Singapura Awasi Fenomena Bunuh Diri di Kalangan Buruh Migran
- dw
Singapura memonitor lonjakan kasus bunuh diri di kalangan buruh migran. Dikhawatirkan, karantina mandiri yang dilakukan tenaga kerja asing di asrama yang sempit, ikut berdampak negatif pada kesehatan mental mereka.
April silam, pemerintah Singapura menempatkan jejeran blok apartmen yang menampung buruh asal Asia Selatan dalam karantina. Langkah itu diambil untuk mencegah penyebaran virus corona di kalangan pekerja migran.
Empat bulan kemudian, asrama yang sama masih dikarantina. Buruh yang sudah dinyatakan bebas virus masih dilarang berpergian. Mereka menghadapi ketidakpastian seputar pekerjaan dan sebabnya terancam menganggur.
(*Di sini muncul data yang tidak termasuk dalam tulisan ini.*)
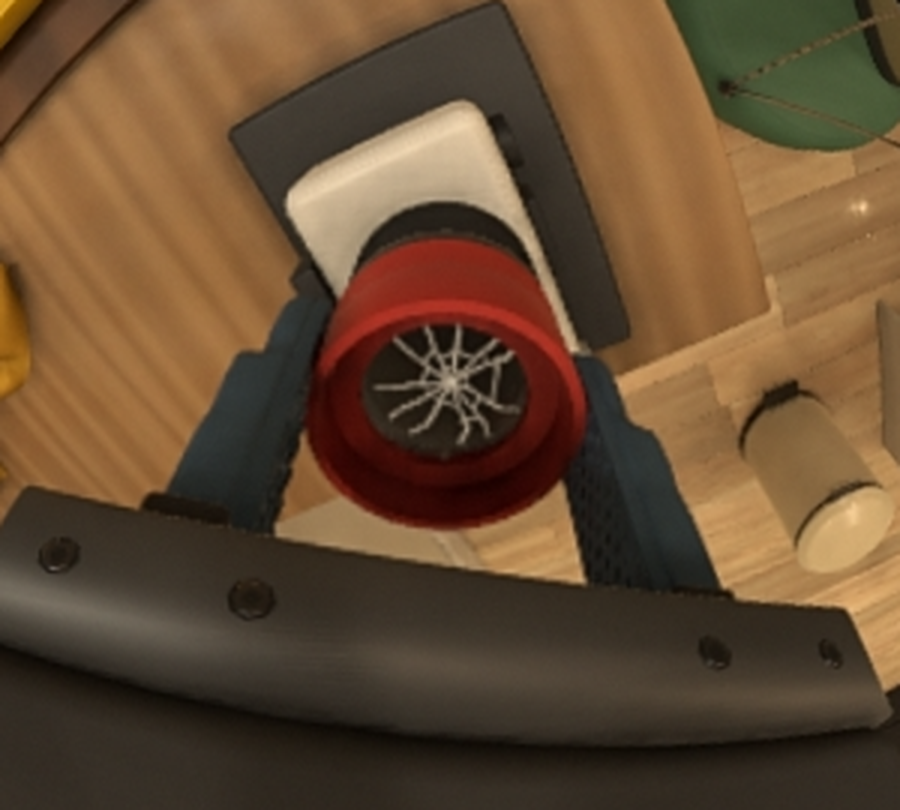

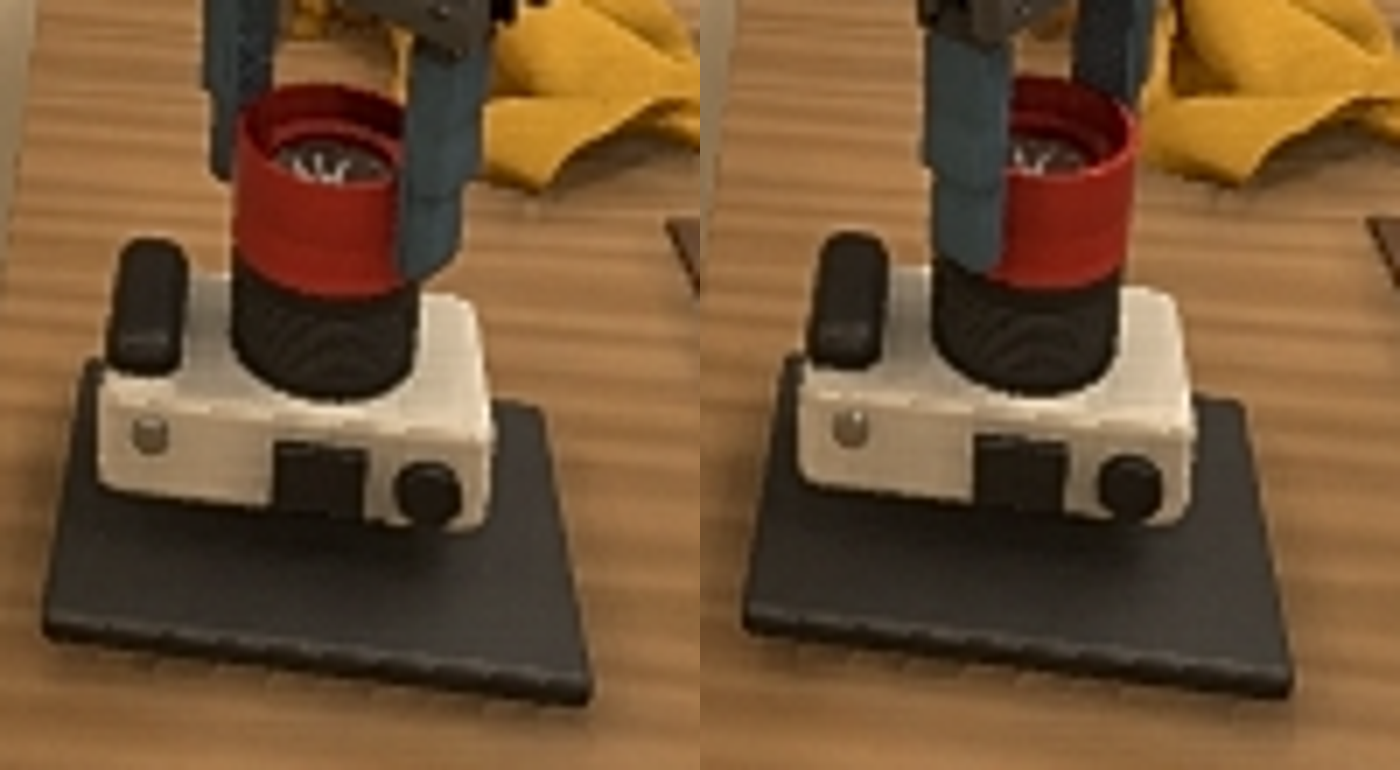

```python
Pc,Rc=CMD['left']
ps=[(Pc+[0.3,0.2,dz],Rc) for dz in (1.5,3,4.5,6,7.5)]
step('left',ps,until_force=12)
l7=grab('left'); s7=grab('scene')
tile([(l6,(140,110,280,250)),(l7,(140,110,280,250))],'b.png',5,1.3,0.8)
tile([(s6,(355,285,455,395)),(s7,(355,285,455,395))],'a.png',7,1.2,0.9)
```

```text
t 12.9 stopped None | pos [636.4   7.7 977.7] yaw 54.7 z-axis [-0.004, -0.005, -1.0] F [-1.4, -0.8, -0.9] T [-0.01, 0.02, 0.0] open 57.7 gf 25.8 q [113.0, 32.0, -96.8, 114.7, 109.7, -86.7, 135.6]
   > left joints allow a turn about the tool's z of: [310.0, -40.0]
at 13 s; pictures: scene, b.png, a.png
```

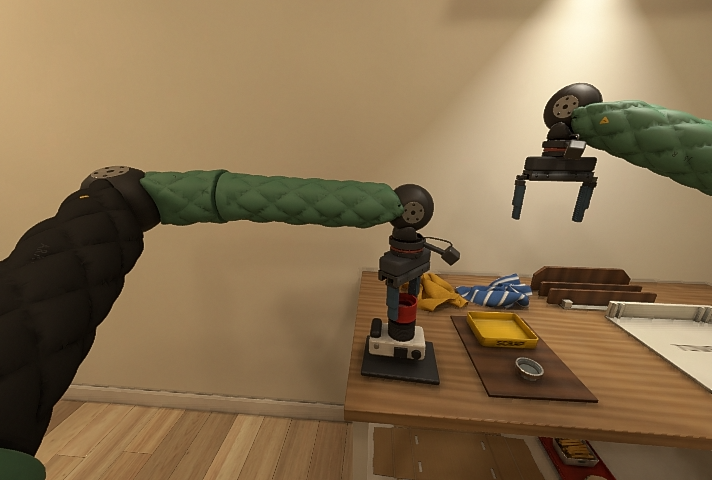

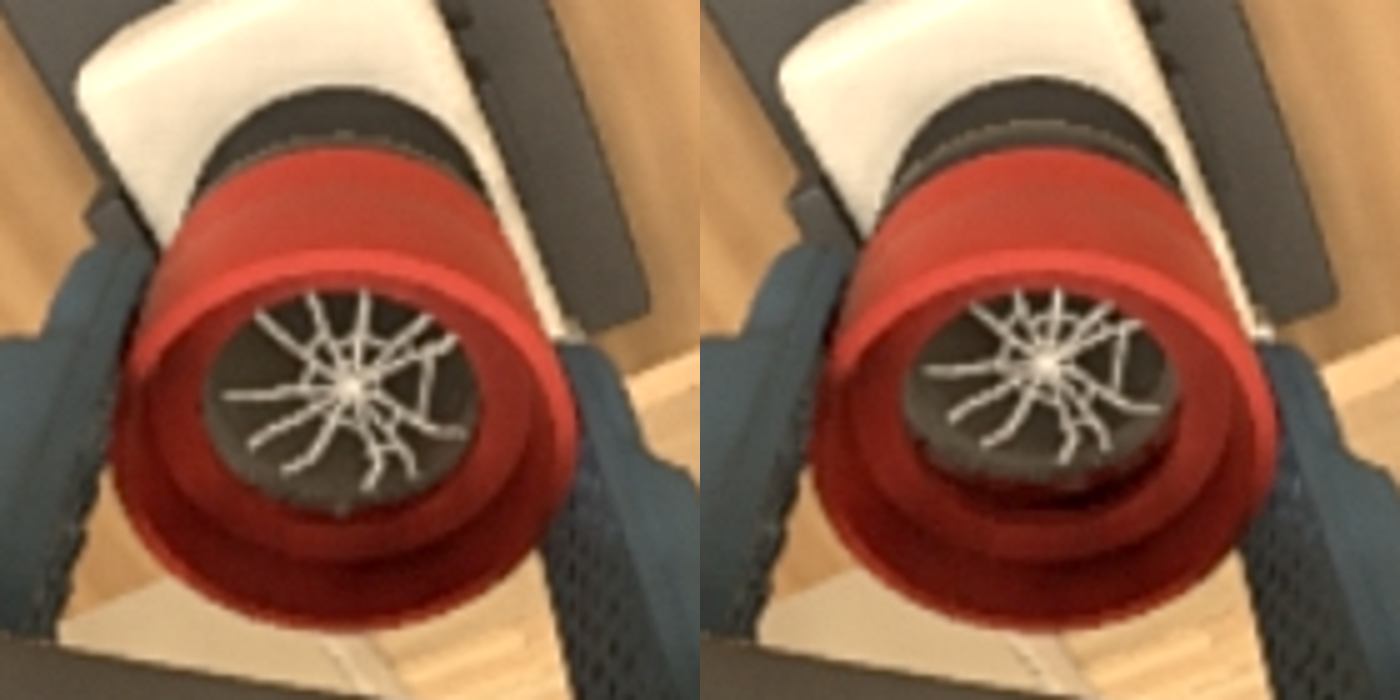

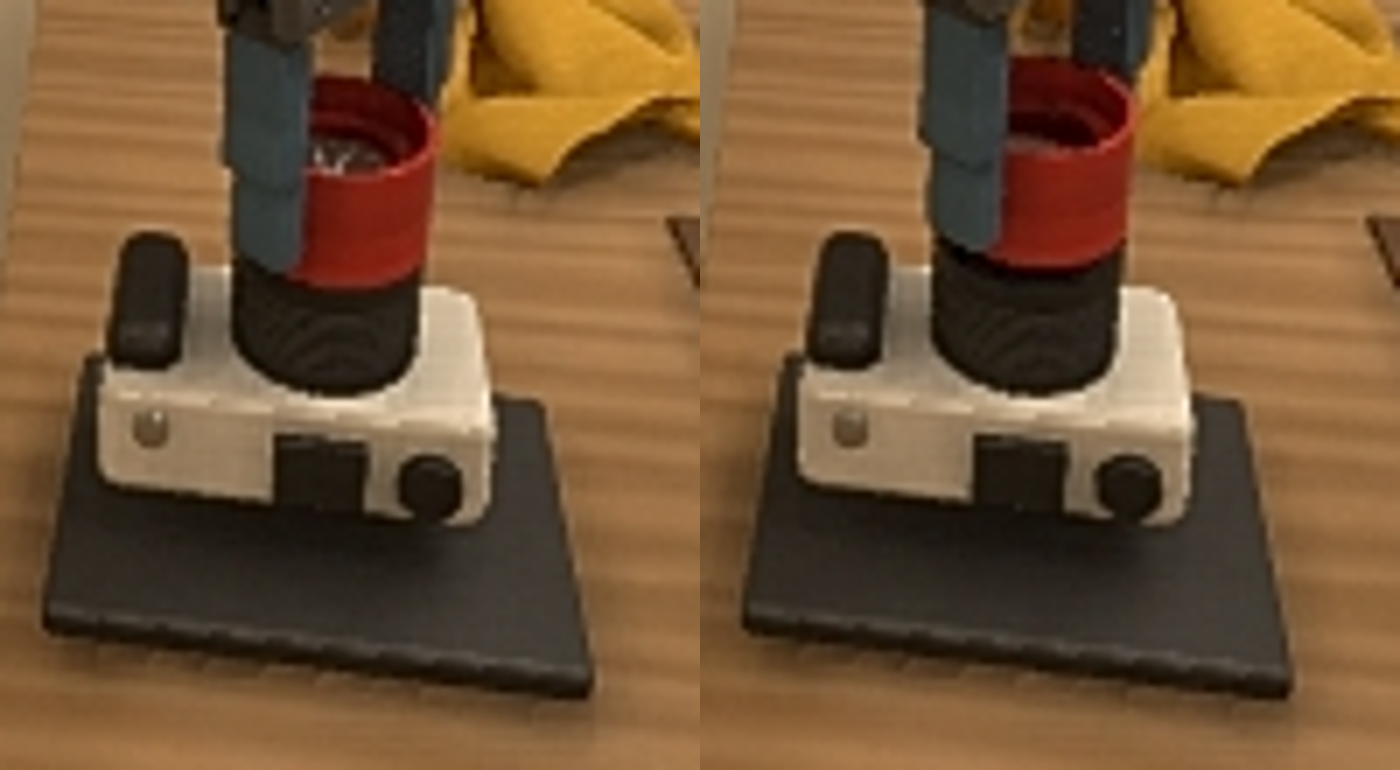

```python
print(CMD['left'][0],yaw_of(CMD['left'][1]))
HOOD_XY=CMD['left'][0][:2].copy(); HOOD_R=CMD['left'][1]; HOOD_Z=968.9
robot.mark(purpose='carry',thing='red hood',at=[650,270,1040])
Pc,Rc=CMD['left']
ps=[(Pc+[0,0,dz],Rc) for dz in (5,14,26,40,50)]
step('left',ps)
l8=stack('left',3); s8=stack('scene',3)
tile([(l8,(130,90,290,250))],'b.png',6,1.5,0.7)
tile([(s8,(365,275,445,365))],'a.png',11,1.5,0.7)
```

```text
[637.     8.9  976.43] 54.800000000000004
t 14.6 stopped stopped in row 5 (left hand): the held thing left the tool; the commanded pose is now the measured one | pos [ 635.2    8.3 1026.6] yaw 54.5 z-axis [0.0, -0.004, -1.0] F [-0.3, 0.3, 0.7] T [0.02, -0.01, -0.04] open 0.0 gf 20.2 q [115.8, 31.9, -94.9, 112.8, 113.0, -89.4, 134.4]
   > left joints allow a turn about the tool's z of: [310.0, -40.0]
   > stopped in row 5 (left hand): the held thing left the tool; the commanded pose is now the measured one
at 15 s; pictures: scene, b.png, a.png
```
Kelompok Hak Asasi Manusia meyakini situasi ini berdampak buruk pada kesehatan mental para buruh migran tsb. Beberapa ditangkap oleh polisi lantaran diduga mengidap gangguan mental. Belum lama ini seorang TKA diselamatkan usai berjalan sempoyongan di atap sebuah gedung tinggi.
Layanan kesehatan mental
Dalam sebuah insiden, Minggu (2/8), seorang pria 36 tahun terekam sedang tersungkur di kaki tangga asramanya, sembari berdarah-darah usai melukai diri sendiri.
Sebab itu Kementerian Tenaga Kerja Singapura kini mengumumkan akan memonitor kasus bunuh diri di kalangan buruh migran dan berjanji akan menyediakan layanan kesehatan mental bagi mereka.
Kendati demikian, pemerintah mencatat angka bunuh diri pekerja asing tidak jauh berbeda dibandingkan tahun sebelumnya. Insiden semacam itu diyakini dipicu oleh masalah keluarga, yang diperparah dengan larangan pulang lantaran karantina wabah Covid-19, tulis Kementerian Tenaga Kerja.
Singapura sejauh ini memiliki 54.000 kasus penularan corona. Sebagian besar berasal dari asrama-asrama buruh migran yang menampung 300.000 TKA dari Bangladesh, India dan Cina. Hanya 27 orang yang meninggal dunia akibat Covid-19.
Lebih gawat ketimbang wabah
Otoritas mengatakan akan mencabut karantina di semua asrama pada pekan ini. Namun Sejumlah blok apartemen tetap ditutup untuk dijadikan sebagai zona karantina.
Meski demikian, pegiat HAM mengritik kewenangan majikan dan perusahaan untuk membatasi pergerakan buruh migran, bahkan setelah mereka dinyatakan bebas dari virus. Tambahan lagi kekhawatiran tidak mampu membayar utang di tanah air akibat PHK, turut memperparah gejala depresi pada para pekerja pendatang itu.
“Sebagian besar buruh mengatakan, masalah kesehatan mental kini lebih mendesak ketimbang virus corona,” kata Deborah Fordyce, Presiden Transient Workers Count Too, sebuah lembaga advokasi buruh migran di Singapura.
Menurut Gasper Tan, Direktur Samaritans of Singapore (SOS), pembatasan akses buruh migran untuk menghubungi keluarga dan teman, terutama selama lockdown, menghasilkan “perasaan negatif yang sangat dominan.”
“Mereka merasa terjebak, tidak mampu mengontrol atau mengubah situasi di sekitarnya, dan mungkin meyakini bunuh diri sebagai satu-satunya opsi yang tersisa untuk membebaskan diri dari rasa sakit,” pungkasnya.